MSIX sample (cs/cs-winui-msix/)

A WinUI 3 solution using single-project MSIX packaging with two projects:

  • PrimaryApp — The main WinUI app that owns the package manifest. Uses $targetnametoken$ tokens so the build system fills in the correct executable name.
  • SecondaryApp — A console app included in the same MSIX package. Its executable name is hardcoded in the manifest as SecondaryApp.exe with EntryPoint="Windows.FullTrustApplication".

After deployment, both apps appear in the Start menu as separate entries.

Sparse sample (cs/cs-wpf-sparse/)

A WPF solution demonstrating multi-headed sparse packages with runtime registration:

  • PrimaryApp — A WPF app with WindowsPackageType=Sparse that registers the sparse package at runtime using the PackageManager API. After registration, it uses IApplicationActivationManager to relaunch with package identity via the app's AUMID (Application User Model ID).
  • SecondaryApp — A minimal WPF app that detects whether it has package identity. Once the sparse package is registered, the primary app can launch this secondary app with identity using the SecondaryApp AUMID entry point.

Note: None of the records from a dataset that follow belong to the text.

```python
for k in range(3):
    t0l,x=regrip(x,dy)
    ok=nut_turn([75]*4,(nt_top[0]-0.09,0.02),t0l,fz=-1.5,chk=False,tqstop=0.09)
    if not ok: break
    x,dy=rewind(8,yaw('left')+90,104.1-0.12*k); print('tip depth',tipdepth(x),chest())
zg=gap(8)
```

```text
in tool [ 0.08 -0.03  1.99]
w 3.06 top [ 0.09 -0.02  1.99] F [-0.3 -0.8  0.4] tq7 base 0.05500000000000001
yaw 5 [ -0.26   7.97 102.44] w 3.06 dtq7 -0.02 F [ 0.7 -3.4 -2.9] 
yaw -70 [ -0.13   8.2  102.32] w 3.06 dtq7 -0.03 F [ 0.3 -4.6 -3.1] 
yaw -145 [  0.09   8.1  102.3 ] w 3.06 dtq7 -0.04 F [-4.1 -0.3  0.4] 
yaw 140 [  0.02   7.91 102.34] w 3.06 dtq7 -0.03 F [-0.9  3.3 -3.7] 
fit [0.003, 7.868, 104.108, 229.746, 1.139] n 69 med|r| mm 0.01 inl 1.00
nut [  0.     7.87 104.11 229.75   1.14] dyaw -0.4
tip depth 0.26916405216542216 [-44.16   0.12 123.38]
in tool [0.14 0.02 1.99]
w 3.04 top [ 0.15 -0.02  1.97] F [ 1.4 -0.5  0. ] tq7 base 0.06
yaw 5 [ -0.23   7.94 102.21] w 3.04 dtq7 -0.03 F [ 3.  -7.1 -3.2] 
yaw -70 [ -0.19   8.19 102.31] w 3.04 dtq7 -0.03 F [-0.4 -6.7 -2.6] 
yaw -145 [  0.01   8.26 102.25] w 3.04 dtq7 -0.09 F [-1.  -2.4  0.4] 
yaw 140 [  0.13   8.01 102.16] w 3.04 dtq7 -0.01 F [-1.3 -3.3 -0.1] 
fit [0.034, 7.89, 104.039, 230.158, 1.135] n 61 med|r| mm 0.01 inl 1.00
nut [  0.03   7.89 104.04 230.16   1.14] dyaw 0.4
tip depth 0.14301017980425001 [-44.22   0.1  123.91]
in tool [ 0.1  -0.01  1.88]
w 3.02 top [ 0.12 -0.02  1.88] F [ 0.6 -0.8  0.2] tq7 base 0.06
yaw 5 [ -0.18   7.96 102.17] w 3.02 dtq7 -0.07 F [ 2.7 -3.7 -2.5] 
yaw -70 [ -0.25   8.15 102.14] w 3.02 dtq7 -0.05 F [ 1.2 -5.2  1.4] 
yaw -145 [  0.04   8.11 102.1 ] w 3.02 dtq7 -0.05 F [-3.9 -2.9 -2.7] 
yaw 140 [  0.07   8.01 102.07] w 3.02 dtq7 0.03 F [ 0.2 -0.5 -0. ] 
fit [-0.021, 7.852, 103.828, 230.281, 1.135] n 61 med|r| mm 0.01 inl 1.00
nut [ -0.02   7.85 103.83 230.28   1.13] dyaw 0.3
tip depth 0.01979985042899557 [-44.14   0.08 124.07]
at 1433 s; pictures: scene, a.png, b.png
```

Key implementation details:

  • The manifest uses uap10:AllowExternalContent="true" to enable sparse packaging.
  • Application entries use uap10:RuntimeBehavior="win32App" instead of EntryPoint (these are mutually exclusive).
  • Restart/launch uses IApplicationActivationManager.ActivateApplication() with the package AUMID to ensure the process receives package identity. Launching the exe directly with Process.Start would bypass the package activation and the process would not have identity.
  • A test certificate (PrimaryApp_TemporaryKey.pfx) is included because sparse packages must be signed to be registered.

Prerequisites

Building and running

MSIX sample

  1. Open cs/cs-winui-msix/MultiHeadedMsix.sln in Visual Studio.
  2. Set PrimaryApp as the startup project.
  3. Press F5 to build, deploy, and launch the primary app.
  4. Check the Start menu for both "Primary App" and "Secondary App" entries.

Sparse sample

  1. Open cs/cs-wpf-sparse/MultiHeadedSparse.sln in Visual Studio.
  2. Set PrimaryApp as the startup project.
  3. Trust the test certificate: run certutil -addstore TrustedPeople cs\cs-wpf-sparse\PrimaryApp\PrimaryApp_TemporaryKey.pfx from an elevated terminal.
  4. Press Ctrl+F5 to build and run without debugging.
  5. Click Register Package to register the sparse package with the OS.
  6. Click Restart to relaunch the app with package identity (the status should now show the package full name).
  7. Click Launch Secondary App to launch the secondary app entry point with package identity.

To clean up, click Unregister Package and restart.